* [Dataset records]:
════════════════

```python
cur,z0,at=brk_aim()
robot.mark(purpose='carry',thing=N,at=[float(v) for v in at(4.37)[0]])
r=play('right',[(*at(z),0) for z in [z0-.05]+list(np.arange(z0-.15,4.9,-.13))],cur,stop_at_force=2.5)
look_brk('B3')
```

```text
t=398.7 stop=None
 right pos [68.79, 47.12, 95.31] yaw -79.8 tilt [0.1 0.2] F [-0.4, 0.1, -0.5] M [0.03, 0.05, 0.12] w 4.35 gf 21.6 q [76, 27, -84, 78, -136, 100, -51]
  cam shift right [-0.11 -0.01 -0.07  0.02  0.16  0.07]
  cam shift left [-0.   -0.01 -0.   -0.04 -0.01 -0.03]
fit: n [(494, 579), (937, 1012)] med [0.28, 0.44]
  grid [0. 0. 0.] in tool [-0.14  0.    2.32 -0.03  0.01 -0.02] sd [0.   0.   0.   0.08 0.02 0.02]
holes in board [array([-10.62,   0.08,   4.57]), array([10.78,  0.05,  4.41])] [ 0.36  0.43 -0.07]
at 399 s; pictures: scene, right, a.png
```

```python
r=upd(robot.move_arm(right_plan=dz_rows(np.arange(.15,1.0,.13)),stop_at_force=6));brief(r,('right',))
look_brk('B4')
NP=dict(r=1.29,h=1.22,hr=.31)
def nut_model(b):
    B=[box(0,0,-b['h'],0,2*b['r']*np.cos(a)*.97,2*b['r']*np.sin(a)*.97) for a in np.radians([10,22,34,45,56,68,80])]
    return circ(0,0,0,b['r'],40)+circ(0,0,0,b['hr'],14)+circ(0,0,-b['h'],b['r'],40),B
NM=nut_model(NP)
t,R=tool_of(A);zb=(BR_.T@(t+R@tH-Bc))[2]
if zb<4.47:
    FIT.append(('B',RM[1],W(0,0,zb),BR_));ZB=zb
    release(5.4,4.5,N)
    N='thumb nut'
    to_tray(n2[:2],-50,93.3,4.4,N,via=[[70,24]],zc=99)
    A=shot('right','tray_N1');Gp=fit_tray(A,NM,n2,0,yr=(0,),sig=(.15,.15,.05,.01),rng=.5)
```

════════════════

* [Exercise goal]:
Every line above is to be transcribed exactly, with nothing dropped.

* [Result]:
```python
cur,z0,at=brk_aim()
robot.mark(purpose='carry',thing=N,at=[float(v) for v in at(4.37)[0]])
r=play('right',[(*at(z),0) for z in [z0-.05]+list(np.arange(z0-.15,4.9,-.13))],cur,stop_at_force=2.5)
look_brk('B3')
```

```text
t=398.7 stop=None
 right pos [68.79, 47.12, 95.31] yaw -79.8 tilt [0.1 0.2] F [-0.4, 0.1, -0.5] M [0.03, 0.05, 0.12] w 4.35 gf 21.6 q [76, 27, -84, 78, -136, 100, -51]
  cam shift right [-0.11 -0.01 -0.07  0.02  0.16  0.07]
  cam shift left [-0.   -0.01 -0.   -0.04 -0.01 -0.03]
fit: n [(494, 579), (937, 1012)] med [0.28, 0.44]
  grid [0. 0. 0.] in tool [-0.14  0.    2.32 -0.03  0.01 -0.02] sd [0.   0.   0.   0.08 0.02 0.02]
holes in board [array([-10.62,   0.08,   4.57]), array([10.78,  0.05,  4.41])] [ 0.36  0.43 -0.07]
at 399 s; pictures: scene, right, a.png
```

```python
r=upd(robot.move_arm(right_plan=dz_rows(np.arange(.15,1.0,.13)),stop_at_force=6));brief(r,('right',))
look_brk('B4')
NP=dict(r=1.29,h=1.22,hr=.31)
def nut_model(b):
    B=[box(0,0,-b['h'],0,2*b['r']*np.cos(a)*.97,2*b['r']*np.sin(a)*.97) for a in np.radians([10,22,34,45,56,68,80])]
    return circ(0,0,0,b['r'],40)+circ(0,0,0,b['hr'],14)+circ(0,0,-b['h'],b['r'],40),B
NM=nut_model(NP)
t,R=tool_of(A);zb=(BR_.T@(t+R@tH-Bc))[2]
if zb<4.47:
    FIT.append(('B',RM[1],W(0,0,zb),BR_));ZB=zb
    release(5.4,4.5,N)
    N='thumb nut'
    to_tray(n2[:2],-50,93.3,4.4,N,via=[[70,24]],zc=99)
    A=shot('right','tray_N1');Gp=fit_tray(A,NM,n2,0,yr=(0,),sig=(.15,.15,.05,.01),rng=.5)
```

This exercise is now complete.